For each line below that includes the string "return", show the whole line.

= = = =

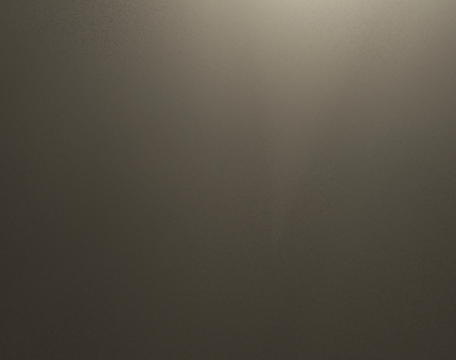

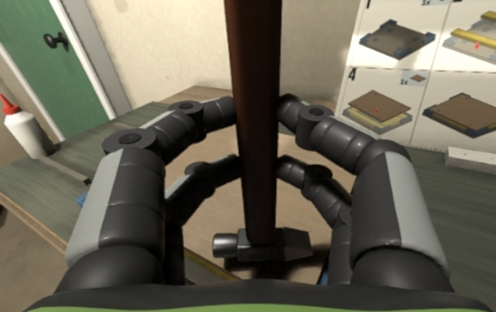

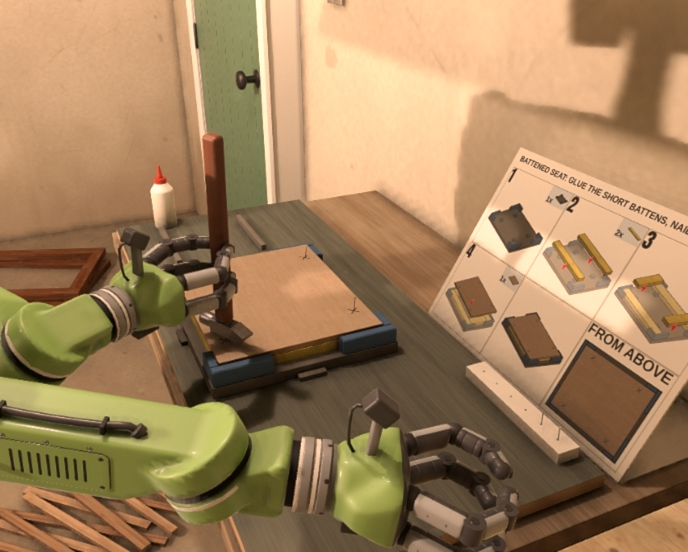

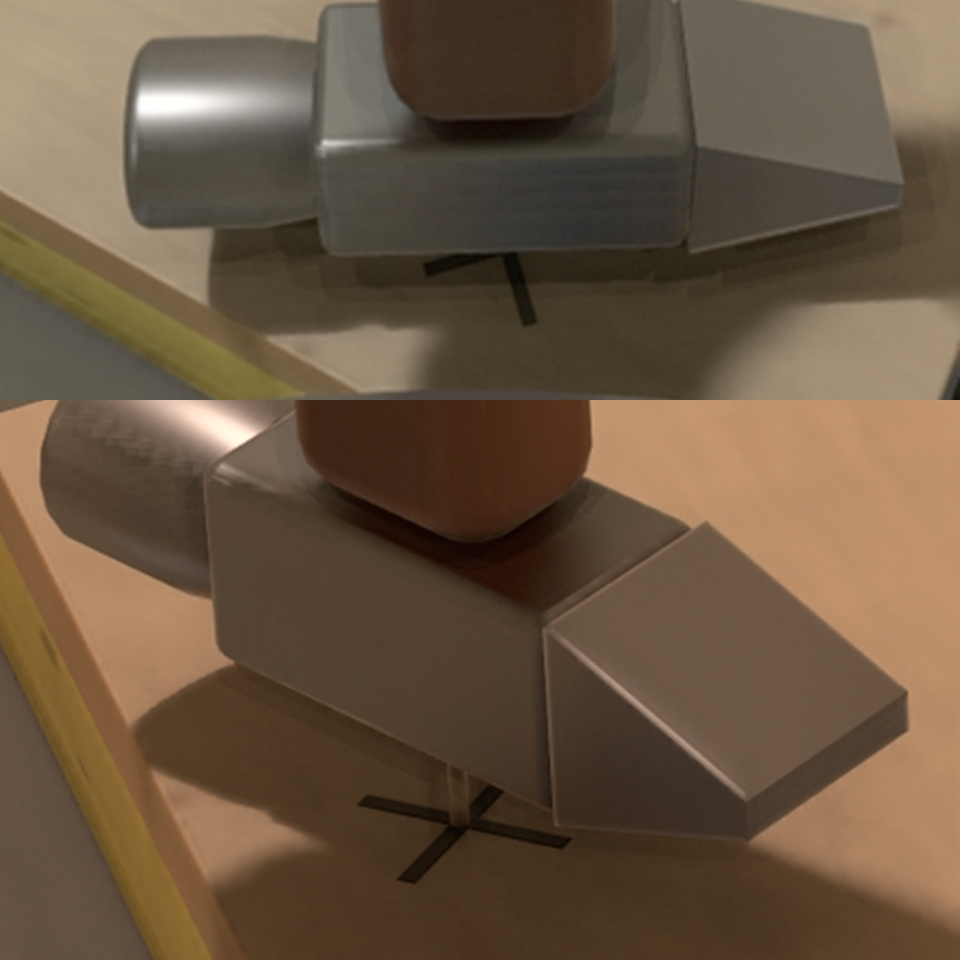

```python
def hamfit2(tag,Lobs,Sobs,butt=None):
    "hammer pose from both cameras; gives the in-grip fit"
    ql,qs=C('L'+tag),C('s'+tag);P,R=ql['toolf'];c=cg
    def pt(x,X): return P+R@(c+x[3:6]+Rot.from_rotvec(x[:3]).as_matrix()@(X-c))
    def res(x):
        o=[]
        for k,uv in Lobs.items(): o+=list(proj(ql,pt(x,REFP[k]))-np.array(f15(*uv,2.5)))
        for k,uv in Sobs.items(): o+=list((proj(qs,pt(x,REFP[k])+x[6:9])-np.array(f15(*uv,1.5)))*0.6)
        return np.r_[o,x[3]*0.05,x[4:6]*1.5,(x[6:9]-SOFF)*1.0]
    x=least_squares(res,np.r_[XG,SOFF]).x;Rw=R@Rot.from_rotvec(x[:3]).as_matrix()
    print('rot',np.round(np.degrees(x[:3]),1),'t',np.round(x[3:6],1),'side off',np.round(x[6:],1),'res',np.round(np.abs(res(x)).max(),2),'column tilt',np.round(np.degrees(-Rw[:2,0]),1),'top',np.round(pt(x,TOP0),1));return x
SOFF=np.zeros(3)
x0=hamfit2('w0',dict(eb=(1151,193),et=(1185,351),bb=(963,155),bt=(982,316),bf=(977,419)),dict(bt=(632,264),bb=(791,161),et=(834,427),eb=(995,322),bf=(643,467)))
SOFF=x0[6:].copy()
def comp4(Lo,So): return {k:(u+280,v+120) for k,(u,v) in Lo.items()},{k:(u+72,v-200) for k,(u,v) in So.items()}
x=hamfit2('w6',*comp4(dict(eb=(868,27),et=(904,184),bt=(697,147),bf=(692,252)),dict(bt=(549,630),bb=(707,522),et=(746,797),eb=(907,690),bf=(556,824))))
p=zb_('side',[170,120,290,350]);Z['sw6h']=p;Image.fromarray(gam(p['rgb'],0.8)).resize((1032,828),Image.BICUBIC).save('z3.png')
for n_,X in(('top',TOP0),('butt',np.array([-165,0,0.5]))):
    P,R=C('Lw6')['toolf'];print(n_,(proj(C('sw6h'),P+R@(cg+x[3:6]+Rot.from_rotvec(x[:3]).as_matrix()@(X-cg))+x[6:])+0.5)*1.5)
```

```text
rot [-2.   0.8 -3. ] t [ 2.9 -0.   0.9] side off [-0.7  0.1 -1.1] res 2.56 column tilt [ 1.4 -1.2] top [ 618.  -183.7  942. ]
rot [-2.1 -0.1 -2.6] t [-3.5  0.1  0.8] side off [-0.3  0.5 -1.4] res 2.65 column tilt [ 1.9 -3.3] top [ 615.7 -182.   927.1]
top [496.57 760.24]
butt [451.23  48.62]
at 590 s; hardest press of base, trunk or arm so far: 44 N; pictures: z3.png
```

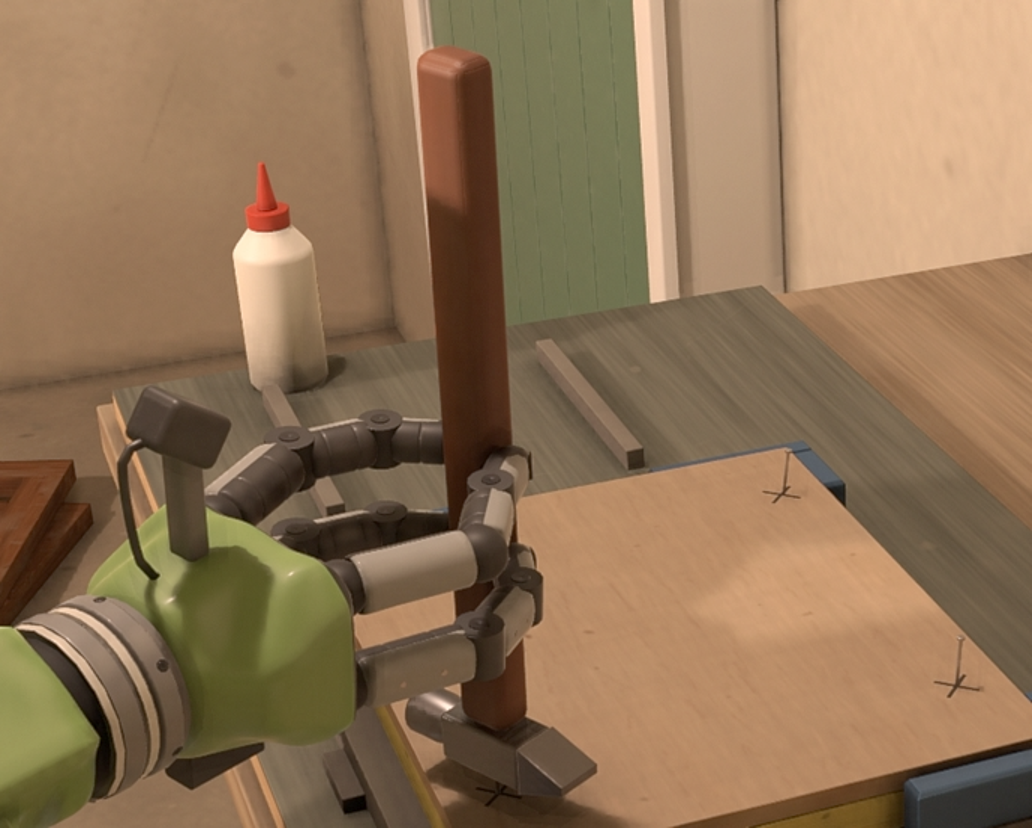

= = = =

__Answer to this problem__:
    def pt(x,X): return P+R@(c+x[3:6]+Rot.from_rotvec(x[:3]).as_matrix()@(X-c))
        return np.r_[o,x[3]*0.05,x[4:6]*1.5,(x[6:9]-SOFF)*1.0]
    print('rot',np.round(np.degrees(x[:3]),1),'t',np.round(x[3:6],1),'side off',np.round(x[6:],1),'res',np.round(np.abs(res(x)).max(),2),'column tilt',np.round(np.degrees(-Rw[:2,0]),1),'top',np.round(pt(x,TOP0),1));return x
def comp4(Lo,So): return {k:(u+280,v+120) for k,(u,v) in Lo.items()},{k:(u+72,v-200) for k,(u,v) in So.items()}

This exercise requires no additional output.